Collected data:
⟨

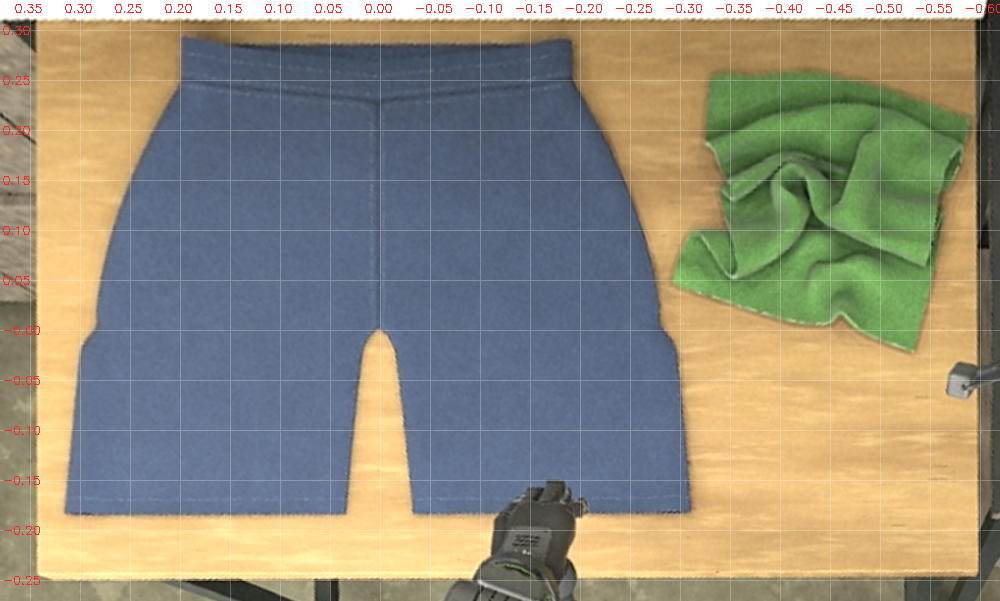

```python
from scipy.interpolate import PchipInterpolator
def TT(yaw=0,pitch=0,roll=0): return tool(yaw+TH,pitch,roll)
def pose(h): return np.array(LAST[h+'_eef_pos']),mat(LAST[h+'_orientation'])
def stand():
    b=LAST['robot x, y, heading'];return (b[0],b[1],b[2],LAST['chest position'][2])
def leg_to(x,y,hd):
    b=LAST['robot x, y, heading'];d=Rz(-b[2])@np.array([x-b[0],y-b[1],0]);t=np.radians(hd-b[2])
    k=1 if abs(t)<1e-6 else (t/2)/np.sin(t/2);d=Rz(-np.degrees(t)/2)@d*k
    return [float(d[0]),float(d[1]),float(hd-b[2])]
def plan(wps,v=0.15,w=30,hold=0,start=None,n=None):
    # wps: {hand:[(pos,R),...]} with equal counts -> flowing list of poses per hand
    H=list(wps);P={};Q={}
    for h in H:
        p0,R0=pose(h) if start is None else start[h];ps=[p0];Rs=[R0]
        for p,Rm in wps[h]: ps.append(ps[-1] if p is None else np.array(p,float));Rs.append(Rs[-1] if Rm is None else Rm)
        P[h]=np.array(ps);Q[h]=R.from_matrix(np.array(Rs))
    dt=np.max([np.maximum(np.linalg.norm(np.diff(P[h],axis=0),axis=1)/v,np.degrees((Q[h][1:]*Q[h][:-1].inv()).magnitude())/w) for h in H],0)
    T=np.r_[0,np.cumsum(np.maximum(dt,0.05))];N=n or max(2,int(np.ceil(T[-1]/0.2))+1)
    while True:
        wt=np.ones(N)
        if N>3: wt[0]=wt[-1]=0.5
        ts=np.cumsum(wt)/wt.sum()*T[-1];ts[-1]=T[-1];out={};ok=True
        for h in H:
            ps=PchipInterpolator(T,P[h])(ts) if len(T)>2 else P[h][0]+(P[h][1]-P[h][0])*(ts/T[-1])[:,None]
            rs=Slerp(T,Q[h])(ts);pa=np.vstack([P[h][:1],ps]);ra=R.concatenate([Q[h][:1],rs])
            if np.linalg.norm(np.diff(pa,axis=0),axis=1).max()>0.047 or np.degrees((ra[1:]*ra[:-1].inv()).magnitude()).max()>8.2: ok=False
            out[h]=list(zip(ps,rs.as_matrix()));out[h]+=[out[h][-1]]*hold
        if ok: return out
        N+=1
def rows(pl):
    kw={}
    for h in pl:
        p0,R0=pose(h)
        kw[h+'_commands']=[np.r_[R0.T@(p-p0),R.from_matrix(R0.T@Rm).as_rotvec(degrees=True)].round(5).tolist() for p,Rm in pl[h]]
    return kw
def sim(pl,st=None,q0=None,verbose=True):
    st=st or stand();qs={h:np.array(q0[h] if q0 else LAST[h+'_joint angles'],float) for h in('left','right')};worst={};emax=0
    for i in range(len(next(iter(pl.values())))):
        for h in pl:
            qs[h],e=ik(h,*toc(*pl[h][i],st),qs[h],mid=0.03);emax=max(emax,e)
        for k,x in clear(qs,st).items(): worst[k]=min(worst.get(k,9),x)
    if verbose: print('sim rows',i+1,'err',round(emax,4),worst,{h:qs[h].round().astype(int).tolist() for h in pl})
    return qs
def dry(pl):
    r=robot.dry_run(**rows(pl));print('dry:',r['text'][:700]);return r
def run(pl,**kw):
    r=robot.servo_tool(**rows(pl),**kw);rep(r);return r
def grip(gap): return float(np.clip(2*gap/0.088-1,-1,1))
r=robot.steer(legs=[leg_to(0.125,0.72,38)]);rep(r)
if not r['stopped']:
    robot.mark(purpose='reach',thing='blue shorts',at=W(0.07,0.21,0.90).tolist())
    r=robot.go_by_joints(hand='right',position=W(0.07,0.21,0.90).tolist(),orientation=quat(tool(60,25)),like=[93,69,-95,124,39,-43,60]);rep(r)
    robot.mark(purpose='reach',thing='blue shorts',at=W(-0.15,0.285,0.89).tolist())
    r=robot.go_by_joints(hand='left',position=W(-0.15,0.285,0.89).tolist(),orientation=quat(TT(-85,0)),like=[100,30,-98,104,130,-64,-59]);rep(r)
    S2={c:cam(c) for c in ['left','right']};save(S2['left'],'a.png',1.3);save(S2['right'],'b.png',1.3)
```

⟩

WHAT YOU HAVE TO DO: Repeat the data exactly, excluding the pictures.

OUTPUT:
```python
from scipy.interpolate import PchipInterpolator
def TT(yaw=0,pitch=0,roll=0): return tool(yaw+TH,pitch,roll)
def pose(h): return np.array(LAST[h+'_eef_pos']),mat(LAST[h+'_orientation'])
def stand():
    b=LAST['robot x, y, heading'];return (b[0],b[1],b[2],LAST['chest position'][2])
def leg_to(x,y,hd):
    b=LAST['robot x, y, heading'];d=Rz(-b[2])@np.array([x-b[0],y-b[1],0]);t=np.radians(hd-b[2])
    k=1 if abs(t)<1e-6 else (t/2)/np.sin(t/2);d=Rz(-np.degrees(t)/2)@d*k
    return [float(d[0]),float(d[1]),float(hd-b[2])]
def plan(wps,v=0.15,w=30,hold=0,start=None,n=None):
    # wps: {hand:[(pos,R),...]} with equal counts -> flowing list of poses per hand
    H=list(wps);P={};Q={}
    for h in H:
        p0,R0=pose(h) if start is None else start[h];ps=[p0];Rs=[R0]
        for p,Rm in wps[h]: ps.append(ps[-1] if p is None else np.array(p,float));Rs.append(Rs[-1] if Rm is None else Rm)
        P[h]=np.array(ps);Q[h]=R.from_matrix(np.array(Rs))
    dt=np.max([np.maximum(np.linalg.norm(np.diff(P[h],axis=0),axis=1)/v,np.degrees((Q[h][1:]*Q[h][:-1].inv()).magnitude())/w) for h in H],0)
    T=np.r_[0,np.cumsum(np.maximum(dt,0.05))];N=n or max(2,int(np.ceil(T[-1]/0.2))+1)
    while True:
        wt=np.ones(N)
        if N>3: wt[0]=wt[-1]=0.5
        ts=np.cumsum(wt)/wt.sum()*T[-1];ts[-1]=T[-1];out={};ok=True
        for h in H:
            ps=PchipInterpolator(T,P[h])(ts) if len(T)>2 else P[h][0]+(P[h][1]-P[h][0])*(ts/T[-1])[:,None]
            rs=Slerp(T,Q[h])(ts);pa=np.vstack([P[h][:1],ps]);ra=R.concatenate([Q[h][:1],rs])
            if np.linalg.norm(np.diff(pa,axis=0),axis=1).max()>0.047 or np.degrees((ra[1:]*ra[:-1].inv()).magnitude()).max()>8.2: ok=False
            out[h]=list(zip(ps,rs.as_matrix()));out[h]+=[out[h][-1]]*hold
        if ok: return out
        N+=1
def rows(pl):
    kw={}
    for h in pl:
        p0,R0=pose(h)
        kw[h+'_commands']=[np.r_[R0.T@(p-p0),R.from_matrix(R0.T@Rm).as_rotvec(degrees=True)].round(5).tolist() for p,Rm in pl[h]]
    return kw
def sim(pl,st=None,q0=None,verbose=True):
    st=st or stand();qs={h:np.array(q0[h] if q0 else LAST[h+'_joint angles'],float) for h in('left','right')};worst={};emax=0
    for i in range(len(next(iter(pl.values())))):
        for h in pl:
            qs[h],e=ik(h,*toc(*pl[h][i],st),qs[h],mid=0.03);emax=max(emax,e)
        for k,x in clear(qs,st).items(): worst[k]=min(worst.get(k,9),x)
    if verbose: print('sim rows',i+1,'err',round(emax,4),worst,{h:qs[h].round().astype(int).tolist() for h in pl})
    return qs
def dry(pl):
    r=robot.dry_run(**rows(pl));print('dry:',r['text'][:700]);return r
def run(pl,**kw):
    r=robot.servo_tool(**rows(pl),**kw);rep(r);return r
def grip(gap): return float(np.clip(2*gap/0.088-1,-1,1))
r=robot.steer(legs=[leg_to(0.125,0.72,38)]);rep(r)
if not r['stopped']:
    robot.mark(purpose='reach',thing='blue shorts',at=W(0.07,0.21,0.90).tolist())
    r=robot.go_by_joints(hand='right',position=W(0.07,0.21,0.90).tolist(),orientation=quat(tool(60,25)),like=[93,69,-95,124,39,-43,60]);rep(r)
    robot.mark(purpose='reach',thing='blue shorts',at=W(-0.15,0.285,0.89).tolist())
    r=robot.go_by_joints(hand='left',position=W(-0.15,0.285,0.89).tolist(),orientation=quat(TT(-85,0)),like=[100,30,-98,104,130,-64,-59]);rep(r)
    S2={c:cam(c) for c in ['left','right']};save(S2['left'],'a.png',1.3);save(S2['right'],'b.png',1.3)
```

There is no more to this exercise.